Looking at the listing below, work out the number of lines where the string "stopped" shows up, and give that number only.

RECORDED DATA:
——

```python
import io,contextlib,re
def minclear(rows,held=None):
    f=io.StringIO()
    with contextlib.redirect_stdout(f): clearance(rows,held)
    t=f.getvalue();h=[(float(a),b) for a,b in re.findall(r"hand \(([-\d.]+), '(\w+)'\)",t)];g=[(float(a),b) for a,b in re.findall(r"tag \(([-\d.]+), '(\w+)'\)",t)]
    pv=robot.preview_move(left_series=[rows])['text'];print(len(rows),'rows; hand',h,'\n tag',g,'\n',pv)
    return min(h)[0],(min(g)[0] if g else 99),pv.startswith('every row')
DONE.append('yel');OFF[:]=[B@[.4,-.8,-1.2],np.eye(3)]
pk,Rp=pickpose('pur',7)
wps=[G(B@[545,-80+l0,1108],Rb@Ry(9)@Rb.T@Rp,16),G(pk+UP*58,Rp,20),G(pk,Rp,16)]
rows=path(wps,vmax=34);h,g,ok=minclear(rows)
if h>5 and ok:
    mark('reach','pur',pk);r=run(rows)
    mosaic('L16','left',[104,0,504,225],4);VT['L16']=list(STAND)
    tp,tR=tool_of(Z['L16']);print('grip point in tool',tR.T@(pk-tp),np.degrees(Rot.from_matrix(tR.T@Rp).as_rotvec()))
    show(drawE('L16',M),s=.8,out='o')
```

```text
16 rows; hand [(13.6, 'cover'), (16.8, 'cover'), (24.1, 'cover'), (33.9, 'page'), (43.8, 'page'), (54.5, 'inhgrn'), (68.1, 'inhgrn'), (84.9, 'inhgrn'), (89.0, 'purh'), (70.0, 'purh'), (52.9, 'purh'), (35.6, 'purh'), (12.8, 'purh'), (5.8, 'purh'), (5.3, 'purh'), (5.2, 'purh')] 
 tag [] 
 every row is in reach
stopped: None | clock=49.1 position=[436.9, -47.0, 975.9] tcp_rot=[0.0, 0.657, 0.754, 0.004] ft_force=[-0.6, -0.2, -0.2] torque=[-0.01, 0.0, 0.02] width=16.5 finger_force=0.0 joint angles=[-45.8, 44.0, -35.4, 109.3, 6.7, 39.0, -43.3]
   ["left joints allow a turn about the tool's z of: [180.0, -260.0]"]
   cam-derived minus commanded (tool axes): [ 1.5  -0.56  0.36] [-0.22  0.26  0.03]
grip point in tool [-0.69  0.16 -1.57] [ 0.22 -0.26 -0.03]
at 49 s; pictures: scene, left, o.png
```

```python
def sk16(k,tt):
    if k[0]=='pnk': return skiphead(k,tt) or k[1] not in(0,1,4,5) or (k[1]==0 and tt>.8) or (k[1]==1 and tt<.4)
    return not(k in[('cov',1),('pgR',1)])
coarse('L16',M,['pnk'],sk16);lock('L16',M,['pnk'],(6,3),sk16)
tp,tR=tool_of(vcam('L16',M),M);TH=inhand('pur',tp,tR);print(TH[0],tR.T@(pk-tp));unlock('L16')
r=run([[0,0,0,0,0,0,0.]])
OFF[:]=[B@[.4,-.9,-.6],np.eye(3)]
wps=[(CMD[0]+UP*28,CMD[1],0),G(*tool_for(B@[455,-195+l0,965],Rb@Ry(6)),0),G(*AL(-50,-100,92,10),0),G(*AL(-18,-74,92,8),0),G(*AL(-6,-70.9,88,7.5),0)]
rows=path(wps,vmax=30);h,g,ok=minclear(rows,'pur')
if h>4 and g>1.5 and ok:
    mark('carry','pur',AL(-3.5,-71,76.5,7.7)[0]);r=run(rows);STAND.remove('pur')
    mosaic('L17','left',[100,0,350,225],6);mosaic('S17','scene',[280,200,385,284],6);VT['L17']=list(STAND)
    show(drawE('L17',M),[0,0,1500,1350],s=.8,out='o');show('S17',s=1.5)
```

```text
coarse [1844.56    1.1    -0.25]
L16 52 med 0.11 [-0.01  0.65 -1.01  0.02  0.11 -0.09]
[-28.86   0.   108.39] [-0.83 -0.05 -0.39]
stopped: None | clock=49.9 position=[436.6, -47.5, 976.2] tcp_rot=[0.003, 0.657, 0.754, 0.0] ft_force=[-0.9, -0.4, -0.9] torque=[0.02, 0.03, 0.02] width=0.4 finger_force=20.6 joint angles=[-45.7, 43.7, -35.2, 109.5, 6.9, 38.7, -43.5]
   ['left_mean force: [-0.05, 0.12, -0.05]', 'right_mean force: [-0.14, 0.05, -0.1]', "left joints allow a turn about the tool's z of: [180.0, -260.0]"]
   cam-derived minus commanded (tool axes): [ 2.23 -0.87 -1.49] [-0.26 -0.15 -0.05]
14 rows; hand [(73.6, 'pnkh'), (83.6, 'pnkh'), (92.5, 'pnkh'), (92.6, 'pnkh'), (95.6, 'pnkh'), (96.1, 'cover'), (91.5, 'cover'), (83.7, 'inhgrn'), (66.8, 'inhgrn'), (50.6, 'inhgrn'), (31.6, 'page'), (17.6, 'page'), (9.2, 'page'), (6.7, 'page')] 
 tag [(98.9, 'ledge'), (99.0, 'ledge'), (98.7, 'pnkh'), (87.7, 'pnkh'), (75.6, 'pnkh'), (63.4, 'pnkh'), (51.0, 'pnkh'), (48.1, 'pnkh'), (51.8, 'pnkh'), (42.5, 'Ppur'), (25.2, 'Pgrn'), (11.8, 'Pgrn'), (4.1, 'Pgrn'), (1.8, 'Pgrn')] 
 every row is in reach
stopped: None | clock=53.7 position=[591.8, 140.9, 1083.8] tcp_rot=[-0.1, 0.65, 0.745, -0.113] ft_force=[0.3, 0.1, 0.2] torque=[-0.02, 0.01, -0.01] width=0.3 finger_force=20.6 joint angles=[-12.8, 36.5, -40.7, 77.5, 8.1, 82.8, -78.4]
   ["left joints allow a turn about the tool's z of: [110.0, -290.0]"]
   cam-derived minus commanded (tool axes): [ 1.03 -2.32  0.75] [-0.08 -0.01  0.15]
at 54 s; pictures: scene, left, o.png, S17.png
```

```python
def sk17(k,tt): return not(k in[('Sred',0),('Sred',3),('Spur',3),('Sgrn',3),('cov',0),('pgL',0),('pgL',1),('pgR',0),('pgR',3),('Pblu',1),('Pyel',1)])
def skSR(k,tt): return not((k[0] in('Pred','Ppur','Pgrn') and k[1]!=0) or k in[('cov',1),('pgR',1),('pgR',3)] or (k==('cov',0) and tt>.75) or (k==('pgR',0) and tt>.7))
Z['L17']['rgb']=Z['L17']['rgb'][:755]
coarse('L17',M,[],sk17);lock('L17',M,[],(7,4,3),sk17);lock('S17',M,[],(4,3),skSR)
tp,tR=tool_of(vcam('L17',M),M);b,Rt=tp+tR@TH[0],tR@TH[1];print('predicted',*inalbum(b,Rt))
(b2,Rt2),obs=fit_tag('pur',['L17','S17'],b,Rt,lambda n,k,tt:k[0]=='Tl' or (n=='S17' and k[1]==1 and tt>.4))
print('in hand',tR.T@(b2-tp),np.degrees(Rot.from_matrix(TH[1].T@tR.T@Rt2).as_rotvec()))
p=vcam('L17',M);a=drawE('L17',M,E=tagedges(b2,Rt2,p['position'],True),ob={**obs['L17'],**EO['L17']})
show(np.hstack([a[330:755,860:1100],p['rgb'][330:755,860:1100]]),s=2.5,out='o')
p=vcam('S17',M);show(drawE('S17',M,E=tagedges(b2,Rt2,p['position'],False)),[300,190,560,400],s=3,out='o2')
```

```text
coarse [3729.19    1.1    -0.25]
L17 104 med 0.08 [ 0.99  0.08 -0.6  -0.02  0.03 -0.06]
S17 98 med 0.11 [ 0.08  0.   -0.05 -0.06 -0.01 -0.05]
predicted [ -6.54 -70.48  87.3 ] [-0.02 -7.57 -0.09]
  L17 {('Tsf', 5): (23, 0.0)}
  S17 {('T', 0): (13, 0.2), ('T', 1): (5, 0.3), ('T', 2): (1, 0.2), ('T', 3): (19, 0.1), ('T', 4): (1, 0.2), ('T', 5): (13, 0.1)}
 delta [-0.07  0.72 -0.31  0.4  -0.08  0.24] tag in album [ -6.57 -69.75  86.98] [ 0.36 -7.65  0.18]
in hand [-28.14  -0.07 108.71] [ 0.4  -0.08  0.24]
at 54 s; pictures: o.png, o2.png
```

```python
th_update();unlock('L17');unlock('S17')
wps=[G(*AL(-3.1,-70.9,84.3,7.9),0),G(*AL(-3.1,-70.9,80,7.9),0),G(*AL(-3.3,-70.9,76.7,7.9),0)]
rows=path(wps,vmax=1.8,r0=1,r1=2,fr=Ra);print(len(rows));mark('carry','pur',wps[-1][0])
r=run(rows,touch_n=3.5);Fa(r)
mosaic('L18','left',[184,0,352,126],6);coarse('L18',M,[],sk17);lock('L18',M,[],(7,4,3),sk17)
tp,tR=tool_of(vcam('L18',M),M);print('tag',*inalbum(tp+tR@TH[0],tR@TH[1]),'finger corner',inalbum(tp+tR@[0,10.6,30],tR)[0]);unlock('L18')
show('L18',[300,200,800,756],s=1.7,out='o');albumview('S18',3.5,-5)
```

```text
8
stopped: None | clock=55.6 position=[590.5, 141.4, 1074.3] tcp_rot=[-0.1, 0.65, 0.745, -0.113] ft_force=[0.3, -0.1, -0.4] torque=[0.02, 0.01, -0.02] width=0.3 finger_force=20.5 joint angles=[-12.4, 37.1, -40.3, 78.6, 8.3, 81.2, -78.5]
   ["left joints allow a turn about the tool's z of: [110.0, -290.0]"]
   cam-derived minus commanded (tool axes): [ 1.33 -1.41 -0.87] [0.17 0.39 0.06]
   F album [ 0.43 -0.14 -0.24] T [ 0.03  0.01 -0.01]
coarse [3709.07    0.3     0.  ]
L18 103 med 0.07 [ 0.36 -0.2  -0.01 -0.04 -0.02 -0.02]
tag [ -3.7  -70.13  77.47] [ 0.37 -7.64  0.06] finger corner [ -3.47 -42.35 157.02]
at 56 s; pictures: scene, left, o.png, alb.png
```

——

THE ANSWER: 4